John F. Kennedy Sources
Documents from [1961] to [1963]Identity Statement
n.1 file
Carr, Mary
Content and Structure
In the area of European affairs and European unity, John F. Kennedy is often remembered for his advocation of a "Grand Design" between the US and Europe, this concept was best epitomised in the climax of his Atlantic Partnership speech in Philadelphia, 4 July 1962. Initially Kennedy was sceptical about further European integration but came around to the idea through the influence of George Ball, whom Kennedy had commissioned shortly after his election to head a task force on foreign economic policy. So Kennedy's stance on Europe became one of support for European integration and its advocates. George Ball, later appointed under Secretary of State was one of many Europeanists in the Kennedy administration.
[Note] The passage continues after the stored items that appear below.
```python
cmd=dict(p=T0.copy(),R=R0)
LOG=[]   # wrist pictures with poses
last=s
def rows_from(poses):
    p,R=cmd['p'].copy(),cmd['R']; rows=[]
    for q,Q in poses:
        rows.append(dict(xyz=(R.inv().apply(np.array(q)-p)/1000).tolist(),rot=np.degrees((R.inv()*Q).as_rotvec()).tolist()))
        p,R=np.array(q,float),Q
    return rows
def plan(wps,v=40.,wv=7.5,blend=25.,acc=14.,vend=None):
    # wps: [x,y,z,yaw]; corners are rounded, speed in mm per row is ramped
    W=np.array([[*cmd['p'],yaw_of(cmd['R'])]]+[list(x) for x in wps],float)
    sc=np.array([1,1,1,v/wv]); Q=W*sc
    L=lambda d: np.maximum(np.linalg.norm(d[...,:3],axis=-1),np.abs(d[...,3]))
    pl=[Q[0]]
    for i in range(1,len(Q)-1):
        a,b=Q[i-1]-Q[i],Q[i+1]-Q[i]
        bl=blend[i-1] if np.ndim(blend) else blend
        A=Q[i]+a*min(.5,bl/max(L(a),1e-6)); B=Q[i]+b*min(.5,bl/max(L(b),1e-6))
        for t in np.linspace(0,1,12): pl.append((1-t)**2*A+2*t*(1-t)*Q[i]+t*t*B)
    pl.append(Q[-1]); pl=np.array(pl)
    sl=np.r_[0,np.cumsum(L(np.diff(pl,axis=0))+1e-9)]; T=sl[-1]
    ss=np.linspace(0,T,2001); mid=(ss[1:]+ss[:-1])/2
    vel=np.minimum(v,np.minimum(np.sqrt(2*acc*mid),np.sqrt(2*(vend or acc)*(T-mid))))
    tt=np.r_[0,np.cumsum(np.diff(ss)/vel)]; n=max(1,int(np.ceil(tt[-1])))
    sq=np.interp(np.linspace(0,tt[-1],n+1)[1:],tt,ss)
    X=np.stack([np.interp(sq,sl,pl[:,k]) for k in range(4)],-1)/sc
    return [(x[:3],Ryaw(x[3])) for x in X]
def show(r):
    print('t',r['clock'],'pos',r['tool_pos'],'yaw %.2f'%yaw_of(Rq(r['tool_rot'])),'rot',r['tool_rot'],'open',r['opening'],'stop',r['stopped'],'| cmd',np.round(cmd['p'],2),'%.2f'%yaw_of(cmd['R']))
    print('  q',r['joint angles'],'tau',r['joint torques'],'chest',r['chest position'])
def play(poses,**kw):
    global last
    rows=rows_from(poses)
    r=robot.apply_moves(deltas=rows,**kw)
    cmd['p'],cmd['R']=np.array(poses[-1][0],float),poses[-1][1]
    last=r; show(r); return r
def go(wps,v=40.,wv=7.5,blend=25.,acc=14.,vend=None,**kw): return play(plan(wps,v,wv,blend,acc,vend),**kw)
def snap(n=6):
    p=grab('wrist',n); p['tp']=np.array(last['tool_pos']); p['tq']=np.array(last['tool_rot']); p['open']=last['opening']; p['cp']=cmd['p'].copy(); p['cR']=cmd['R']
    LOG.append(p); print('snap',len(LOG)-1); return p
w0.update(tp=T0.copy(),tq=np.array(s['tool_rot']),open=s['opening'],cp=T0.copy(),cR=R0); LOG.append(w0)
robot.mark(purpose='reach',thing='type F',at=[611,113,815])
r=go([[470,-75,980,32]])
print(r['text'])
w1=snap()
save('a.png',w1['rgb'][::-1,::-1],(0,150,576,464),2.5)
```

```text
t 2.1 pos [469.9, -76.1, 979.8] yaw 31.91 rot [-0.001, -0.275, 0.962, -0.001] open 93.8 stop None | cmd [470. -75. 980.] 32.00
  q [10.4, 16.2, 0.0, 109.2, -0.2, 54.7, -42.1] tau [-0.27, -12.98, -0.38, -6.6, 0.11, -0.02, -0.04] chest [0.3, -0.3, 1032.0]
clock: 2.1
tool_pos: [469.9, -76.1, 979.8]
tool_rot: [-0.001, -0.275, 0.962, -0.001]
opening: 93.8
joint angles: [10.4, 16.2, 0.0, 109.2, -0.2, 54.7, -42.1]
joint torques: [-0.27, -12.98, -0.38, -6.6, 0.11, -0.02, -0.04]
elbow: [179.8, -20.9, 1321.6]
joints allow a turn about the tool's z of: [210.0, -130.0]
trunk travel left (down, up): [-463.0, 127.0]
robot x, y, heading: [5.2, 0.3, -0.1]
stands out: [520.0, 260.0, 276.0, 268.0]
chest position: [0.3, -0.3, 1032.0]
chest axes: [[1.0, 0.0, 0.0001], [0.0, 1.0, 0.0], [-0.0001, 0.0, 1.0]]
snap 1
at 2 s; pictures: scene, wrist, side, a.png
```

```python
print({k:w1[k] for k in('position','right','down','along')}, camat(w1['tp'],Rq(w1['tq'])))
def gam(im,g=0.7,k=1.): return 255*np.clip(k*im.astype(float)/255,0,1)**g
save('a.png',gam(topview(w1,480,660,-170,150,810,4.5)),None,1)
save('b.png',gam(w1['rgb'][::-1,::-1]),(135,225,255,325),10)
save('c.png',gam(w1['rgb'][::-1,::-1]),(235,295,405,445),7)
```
McGeorge Bundy the President's Special Assistant in the White House for National Security Affairs, was another man whom Kennedy sought advise from on activities in Europe. Kennedy himself had lent his support for the Truman Doctrine and the Marshall Plan and was with regard to foreign policy, removed from his father, Joe Kennedy's isolationist stance.Kennedy asked Ball and Bundy to formulate along with Monnet, Robert Schaetzel and Max Kohnstamm the ideas behind his Grand Design into a report, known as the Stevenson Report, which outlined a plan for a "policy for partnership" between a United Europe and America within a strong Atlantic Community. Like Ball, McGeorge Bundy had a close friendship with Monnet. He had worked with the agency in Washington for implementing the Marshall Plan and during the 1950's he taught a course in modern foreign policy at Harvard, which dealt mainly with European foreign policy. Kennedy himself had discussed the concept of the Atlantic Community with Monnet in March 1961 and had been greatly impressed with Monnet. So Kennedy's administration had as two of its key officials strong admirers and supporters of the concept of a European Europe, "Europeanists played an influential role in the formation of Kennedy's agenda in European affairs"1.
Conditions of Access and Use
Allied Materials
The originals are held in various Archives and Presidential Libraries in the USA
Notes
1. Winard, Pascaline
Eisenhower, Kennedy and the United States of Europe, London, The MacMillan Press Ltd., 1993, Page 160.